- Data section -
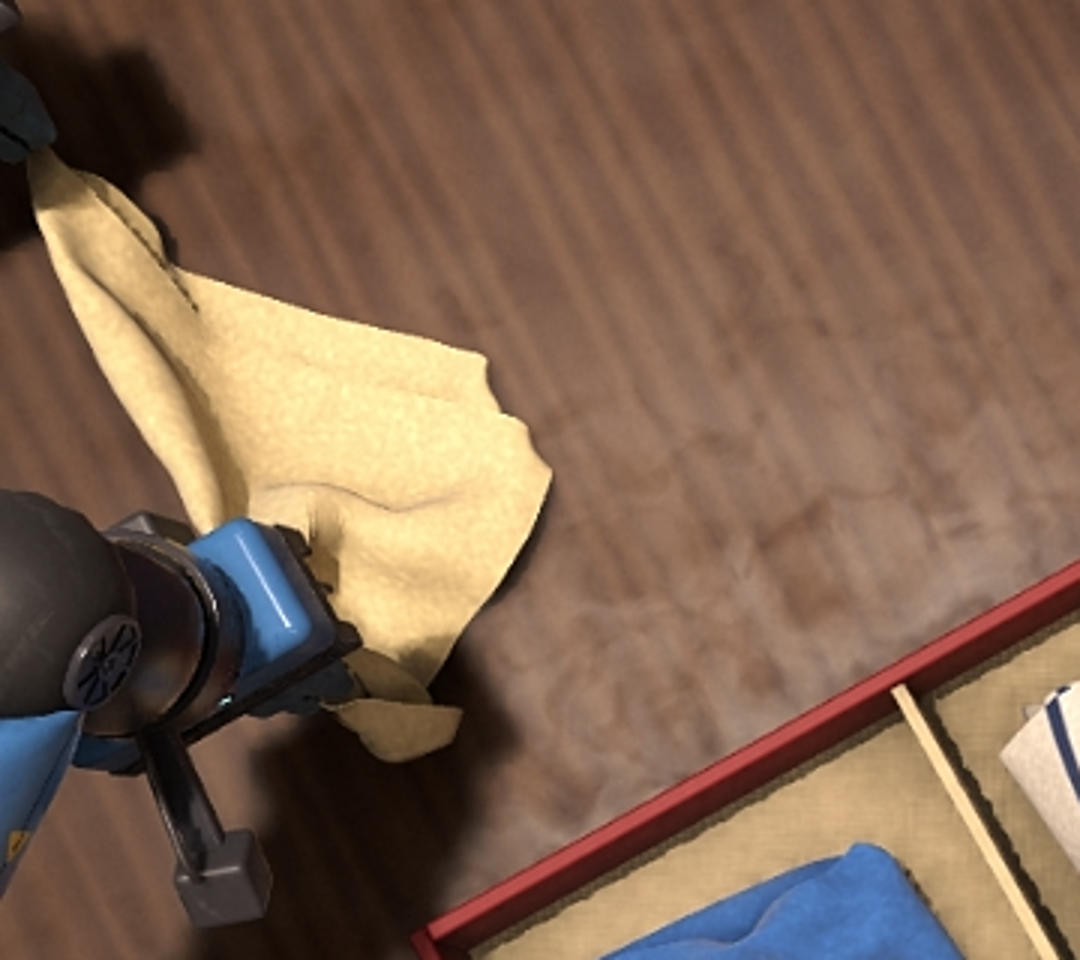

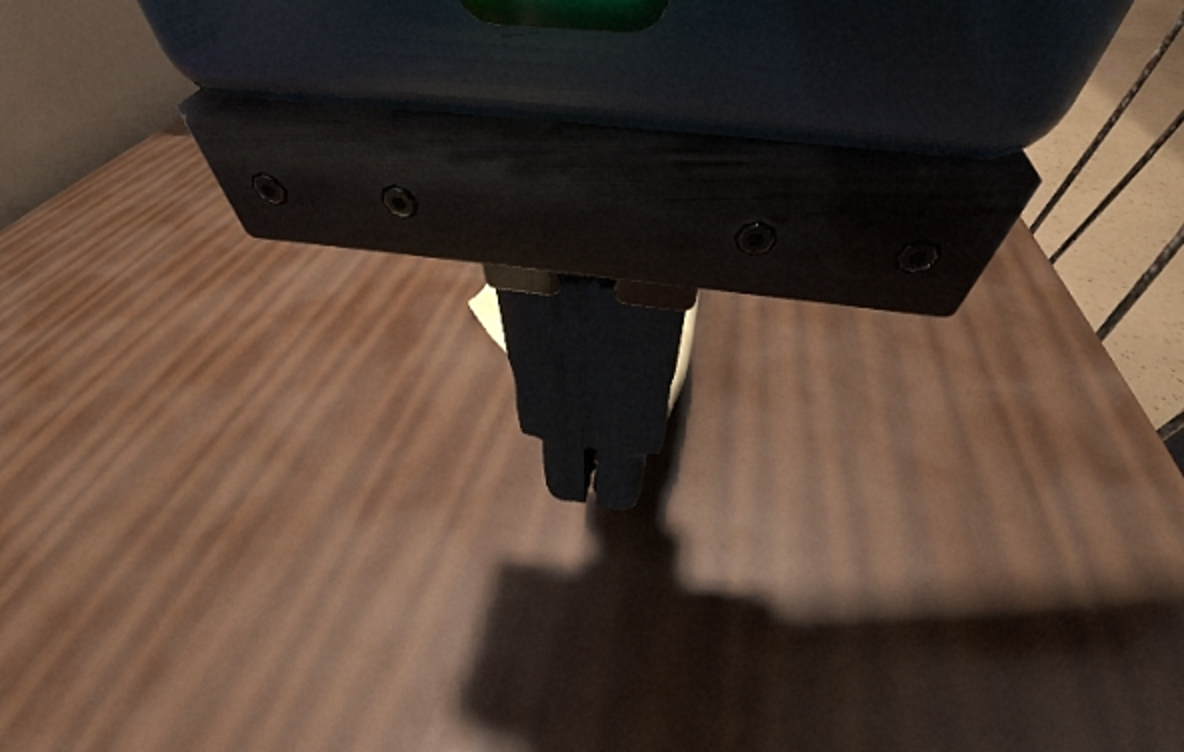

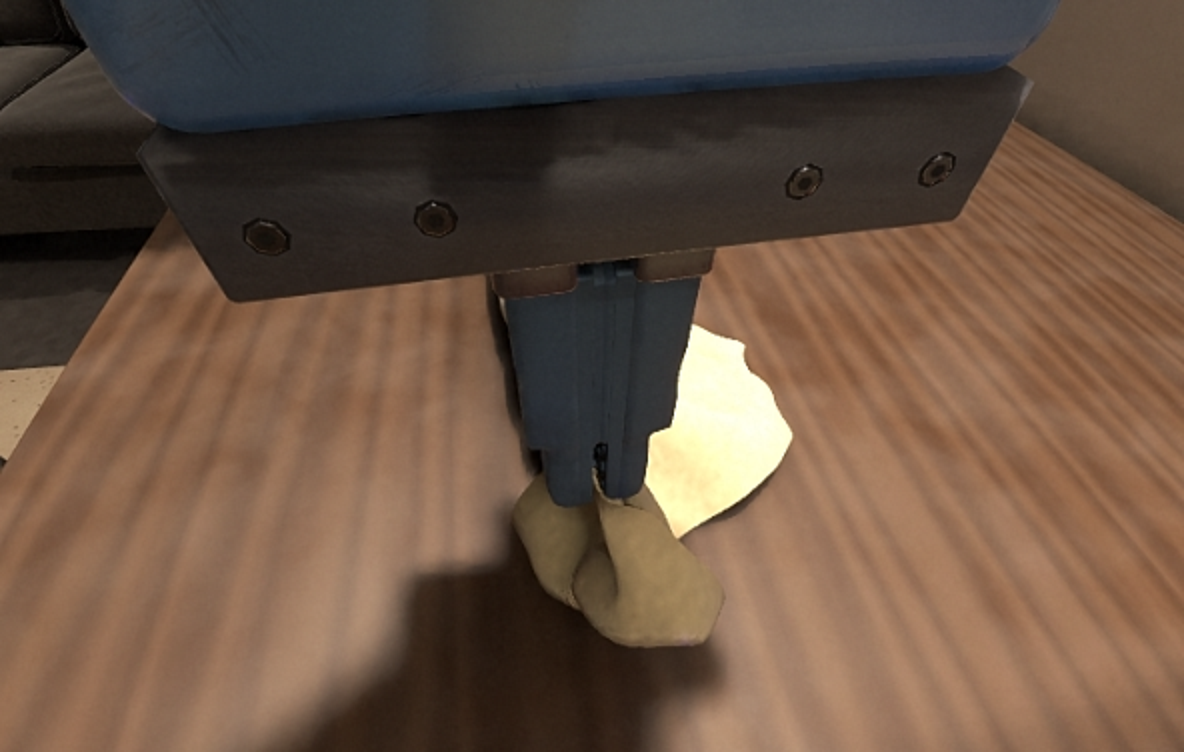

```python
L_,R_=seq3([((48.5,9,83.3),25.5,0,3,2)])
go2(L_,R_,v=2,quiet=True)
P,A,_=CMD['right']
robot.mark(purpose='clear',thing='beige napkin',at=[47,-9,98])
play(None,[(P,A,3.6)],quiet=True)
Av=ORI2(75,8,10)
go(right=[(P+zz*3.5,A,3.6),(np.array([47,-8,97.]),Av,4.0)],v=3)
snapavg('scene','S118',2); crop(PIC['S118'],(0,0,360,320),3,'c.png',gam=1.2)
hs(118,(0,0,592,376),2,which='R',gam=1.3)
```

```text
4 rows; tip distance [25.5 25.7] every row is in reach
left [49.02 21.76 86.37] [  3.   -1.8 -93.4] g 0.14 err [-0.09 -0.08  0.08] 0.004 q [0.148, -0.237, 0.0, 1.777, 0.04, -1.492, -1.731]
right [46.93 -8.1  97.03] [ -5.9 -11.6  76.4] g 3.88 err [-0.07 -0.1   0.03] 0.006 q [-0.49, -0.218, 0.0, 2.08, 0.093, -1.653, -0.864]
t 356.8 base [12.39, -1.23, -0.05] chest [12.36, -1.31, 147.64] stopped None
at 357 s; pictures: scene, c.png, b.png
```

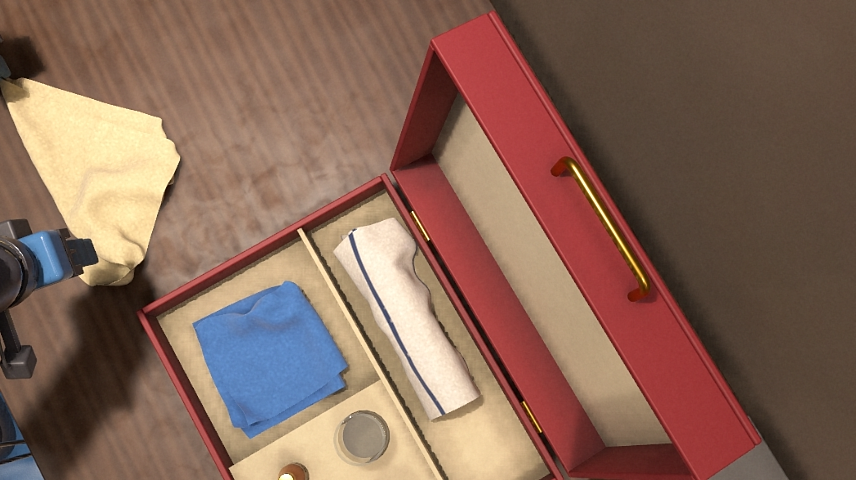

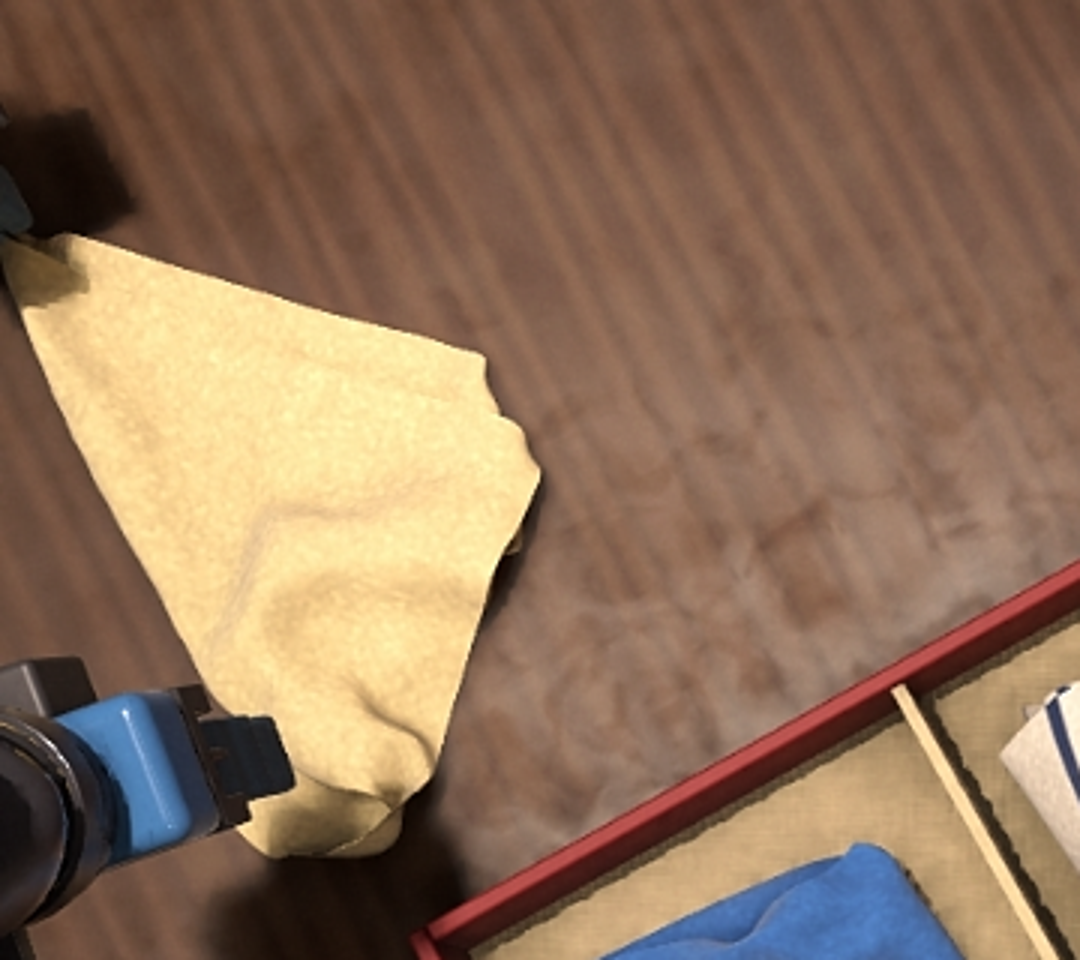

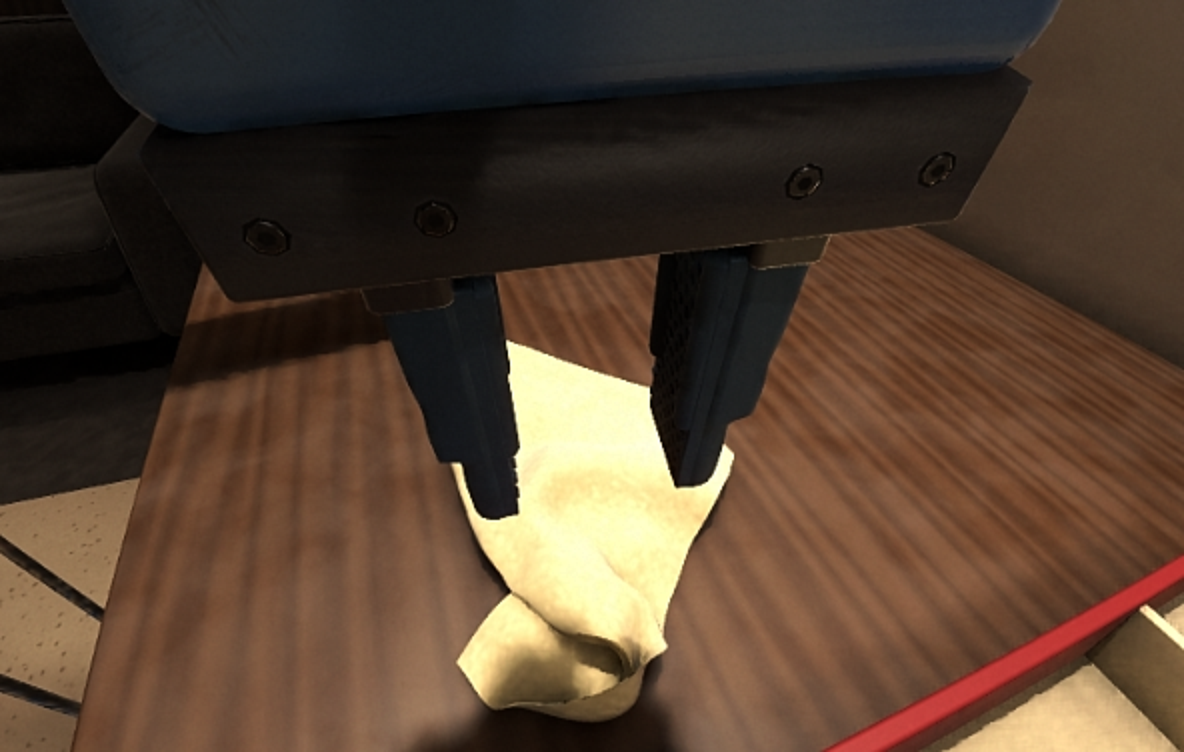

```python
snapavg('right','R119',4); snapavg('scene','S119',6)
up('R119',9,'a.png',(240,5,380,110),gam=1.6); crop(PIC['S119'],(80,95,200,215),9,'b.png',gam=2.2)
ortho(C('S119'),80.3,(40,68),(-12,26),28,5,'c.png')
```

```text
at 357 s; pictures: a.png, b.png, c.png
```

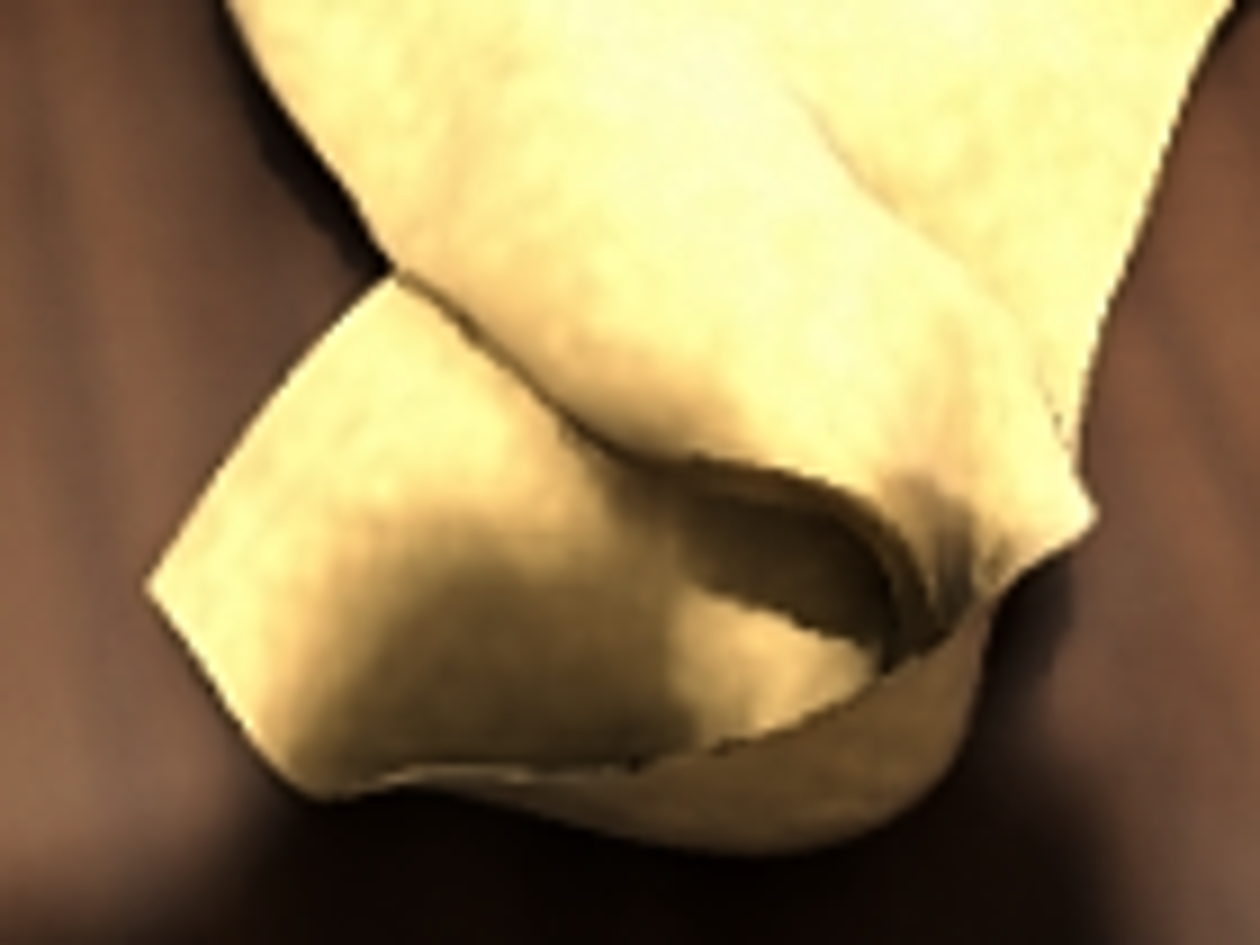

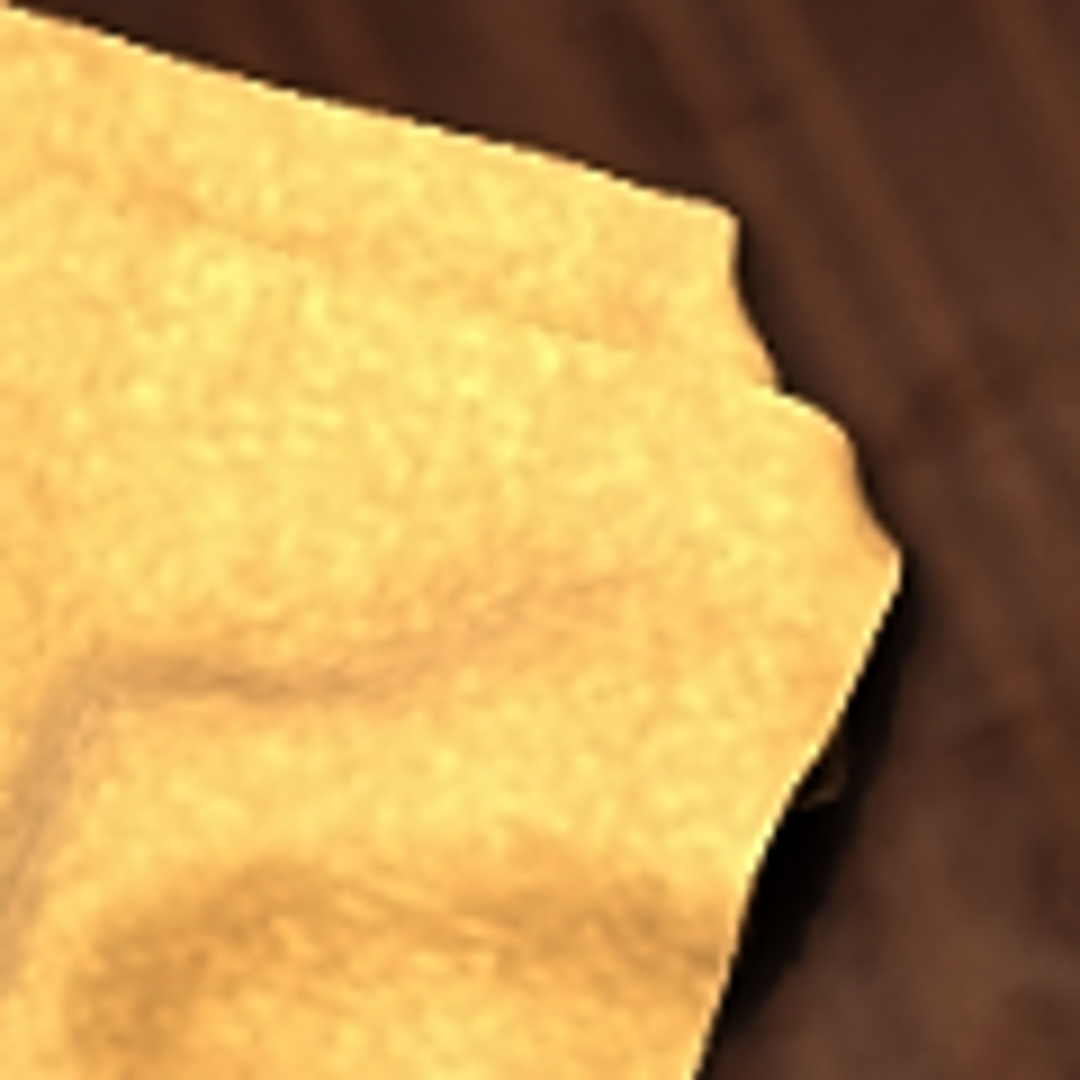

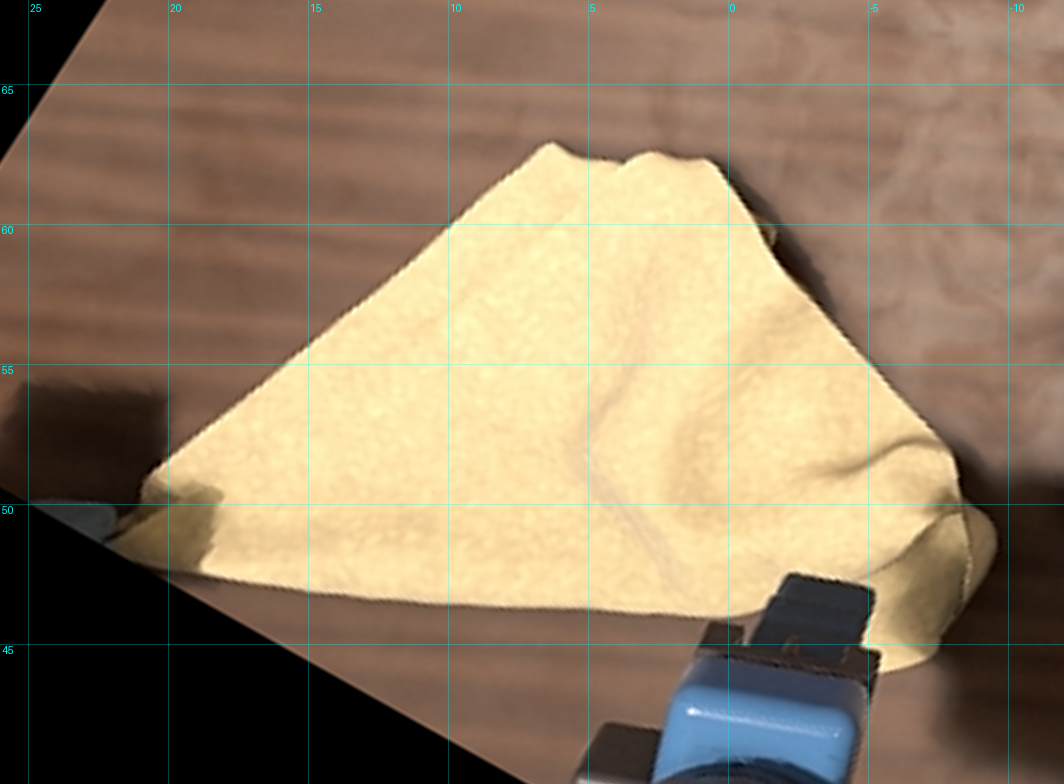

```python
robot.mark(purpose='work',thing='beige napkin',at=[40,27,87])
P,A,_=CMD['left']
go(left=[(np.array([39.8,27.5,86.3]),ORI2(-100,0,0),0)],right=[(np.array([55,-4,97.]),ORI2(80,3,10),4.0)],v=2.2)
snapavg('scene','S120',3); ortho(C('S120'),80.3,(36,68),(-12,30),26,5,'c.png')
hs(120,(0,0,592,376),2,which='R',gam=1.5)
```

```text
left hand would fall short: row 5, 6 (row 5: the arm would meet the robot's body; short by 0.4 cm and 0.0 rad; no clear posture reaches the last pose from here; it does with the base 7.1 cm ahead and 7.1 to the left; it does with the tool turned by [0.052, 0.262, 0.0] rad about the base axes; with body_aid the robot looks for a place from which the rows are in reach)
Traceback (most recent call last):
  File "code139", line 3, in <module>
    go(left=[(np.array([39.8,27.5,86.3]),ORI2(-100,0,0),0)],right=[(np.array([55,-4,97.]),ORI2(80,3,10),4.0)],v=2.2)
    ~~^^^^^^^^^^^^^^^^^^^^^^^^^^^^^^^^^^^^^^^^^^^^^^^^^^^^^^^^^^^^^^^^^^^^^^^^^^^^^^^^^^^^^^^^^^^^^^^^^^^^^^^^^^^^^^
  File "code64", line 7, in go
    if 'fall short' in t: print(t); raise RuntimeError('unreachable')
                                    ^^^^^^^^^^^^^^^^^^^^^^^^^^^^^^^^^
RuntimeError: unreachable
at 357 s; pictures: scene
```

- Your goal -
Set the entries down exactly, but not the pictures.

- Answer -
```python
L_,R_=seq3([((48.5,9,83.3),25.5,0,3,2)])
go2(L_,R_,v=2,quiet=True)
P,A,_=CMD['right']
robot.mark(purpose='clear',thing='beige napkin',at=[47,-9,98])
play(None,[(P,A,3.6)],quiet=True)
Av=ORI2(75,8,10)
go(right=[(P+zz*3.5,A,3.6),(np.array([47,-8,97.]),Av,4.0)],v=3)
snapavg('scene','S118',2); crop(PIC['S118'],(0,0,360,320),3,'c.png',gam=1.2)
hs(118,(0,0,592,376),2,which='R',gam=1.3)
```

```text
4 rows; tip distance [25.5 25.7] every row is in reach
left [49.02 21.76 86.37] [  3.   -1.8 -93.4] g 0.14 err [-0.09 -0.08  0.08] 0.004 q [0.148, -0.237, 0.0, 1.777, 0.04, -1.492, -1.731]
right [46.93 -8.1  97.03] [ -5.9 -11.6  76.4] g 3.88 err [-0.07 -0.1   0.03] 0.006 q [-0.49, -0.218, 0.0, 2.08, 0.093, -1.653, -0.864]
t 356.8 base [12.39, -1.23, -0.05] chest [12.36, -1.31, 147.64] stopped None
at 357 s; pictures: scene, c.png, b.png
```




```python
snapavg('right','R119',4); snapavg('scene','S119',6)
up('R119',9,'a.png',(240,5,380,110),gam=1.6); crop(PIC['S119'],(80,95,200,215),9,'b.png',gam=2.2)
ortho(C('S119'),80.3,(40,68),(-12,26),28,5,'c.png')
```

```text
at 357 s; pictures: a.png, b.png, c.png
```




```python
robot.mark(purpose='work',thing='beige napkin',at=[40,27,87])
P,A,_=CMD['left']
go(left=[(np.array([39.8,27.5,86.3]),ORI2(-100,0,0),0)],right=[(np.array([55,-4,97.]),ORI2(80,3,10),4.0)],v=2.2)
snapavg('scene','S120',3); ortho(C('S120'),80.3,(36,68),(-12,30),26,5,'c.png')
hs(120,(0,0,592,376),2,which='R',gam=1.5)
```

```text
left hand would fall short: row 5, 6 (row 5: the arm would meet the robot's body; short by 0.4 cm and 0.0 rad; no clear posture reaches the last pose from here; it does with the base 7.1 cm ahead and 7.1 to the left; it does with the tool turned by [0.052, 0.262, 0.0] rad about the base axes; with body_aid the robot looks for a place from which the rows are in reach)
Traceback (most recent call last):
  File "code139", line 3, in <module>
    go(left=[(np.array([39.8,27.5,86.3]),ORI2(-100,0,0),0)],right=[(np.array([55,-4,97.]),ORI2(80,3,10),4.0)],v=2.2)
    ~~^^^^^^^^^^^^^^^^^^^^^^^^^^^^^^^^^^^^^^^^^^^^^^^^^^^^^^^^^^^^^^^^^^^^^^^^^^^^^^^^^^^^^^^^^^^^^^^^^^^^^^^^^^^^^^
  File "code64", line 7, in go
    if 'fall short' in t: print(t); raise RuntimeError('unreachable')
                                    ^^^^^^^^^^^^^^^^^^^^^^^^^^^^^^^^^
RuntimeError: unreachable
at 357 s; pictures: scene
```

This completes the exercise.